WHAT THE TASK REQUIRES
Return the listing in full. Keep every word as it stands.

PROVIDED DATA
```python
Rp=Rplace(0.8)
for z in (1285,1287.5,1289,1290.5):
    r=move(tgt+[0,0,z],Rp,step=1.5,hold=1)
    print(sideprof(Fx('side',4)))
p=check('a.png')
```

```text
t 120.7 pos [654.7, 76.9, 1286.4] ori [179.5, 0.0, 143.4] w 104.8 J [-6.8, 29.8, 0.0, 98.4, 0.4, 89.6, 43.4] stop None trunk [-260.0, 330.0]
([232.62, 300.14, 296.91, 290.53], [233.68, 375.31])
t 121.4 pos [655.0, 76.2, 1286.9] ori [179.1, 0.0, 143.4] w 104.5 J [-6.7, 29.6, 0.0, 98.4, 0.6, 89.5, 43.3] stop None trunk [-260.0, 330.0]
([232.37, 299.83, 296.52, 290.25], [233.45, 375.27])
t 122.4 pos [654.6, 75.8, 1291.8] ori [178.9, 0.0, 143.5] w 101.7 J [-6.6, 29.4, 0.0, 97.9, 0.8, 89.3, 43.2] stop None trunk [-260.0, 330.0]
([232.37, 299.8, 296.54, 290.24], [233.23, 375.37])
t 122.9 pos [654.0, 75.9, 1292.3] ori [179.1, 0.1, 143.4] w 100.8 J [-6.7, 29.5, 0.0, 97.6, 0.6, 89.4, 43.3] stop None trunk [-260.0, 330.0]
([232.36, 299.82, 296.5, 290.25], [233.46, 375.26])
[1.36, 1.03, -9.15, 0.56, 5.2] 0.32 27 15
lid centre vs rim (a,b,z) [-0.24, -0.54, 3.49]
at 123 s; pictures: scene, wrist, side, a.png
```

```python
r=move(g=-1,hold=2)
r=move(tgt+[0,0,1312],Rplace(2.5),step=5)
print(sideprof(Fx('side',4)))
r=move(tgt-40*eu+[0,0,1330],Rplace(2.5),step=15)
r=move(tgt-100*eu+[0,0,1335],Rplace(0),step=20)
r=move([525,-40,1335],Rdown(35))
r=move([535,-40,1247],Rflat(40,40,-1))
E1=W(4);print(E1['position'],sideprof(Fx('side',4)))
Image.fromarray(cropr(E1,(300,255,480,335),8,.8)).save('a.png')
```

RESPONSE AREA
```python
Rp=Rplace(0.8)
for z in (1285,1287.5,1289,1290.5):
    r=move(tgt+[0,0,z],Rp,step=1.5,hold=1)
    print(sideprof(Fx('side',4)))
p=check('a.png')
```

```text
t 120.7 pos [654.7, 76.9, 1286.4] ori [179.5, 0.0, 143.4] w 104.8 J [-6.8, 29.8, 0.0, 98.4, 0.4, 89.6, 43.4] stop None trunk [-260.0, 330.0]
([232.62, 300.14, 296.91, 290.53], [233.68, 375.31])
t 121.4 pos [655.0, 76.2, 1286.9] ori [179.1, 0.0, 143.4] w 104.5 J [-6.7, 29.6, 0.0, 98.4, 0.6, 89.5, 43.3] stop None trunk [-260.0, 330.0]
([232.37, 299.83, 296.52, 290.25], [233.45, 375.27])
t 122.4 pos [654.6, 75.8, 1291.8] ori [178.9, 0.0, 143.5] w 101.7 J [-6.6, 29.4, 0.0, 97.9, 0.8, 89.3, 43.2] stop None trunk [-260.0, 330.0]
([232.37, 299.8, 296.54, 290.24], [233.23, 375.37])
t 122.9 pos [654.0, 75.9, 1292.3] ori [179.1, 0.1, 143.4] w 100.8 J [-6.7, 29.5, 0.0, 97.6, 0.6, 89.4, 43.3] stop None trunk [-260.0, 330.0]
([232.36, 299.82, 296.5, 290.25], [233.46, 375.26])
[1.36, 1.03, -9.15, 0.56, 5.2] 0.32 27 15
lid centre vs rim (a,b,z) [-0.24, -0.54, 3.49]
at 123 s; pictures: scene, wrist, side, a.png
```

```python
r=move(g=-1,hold=2)
r=move(tgt+[0,0,1312],Rplace(2.5),step=5)
print(sideprof(Fx('side',4)))
r=move(tgt-40*eu+[0,0,1330],Rplace(2.5),step=15)
r=move(tgt-100*eu+[0,0,1335],Rplace(0),step=20)
r=move([525,-40,1335],Rdown(35))
r=move([535,-40,1247],Rflat(40,40,-1))
E1=W(4);print(E1['position'],sideprof(Fx('side',4)))
Image.fromarray(cropr(E1,(300,255,480,335),8,.8)).save('a.png')
```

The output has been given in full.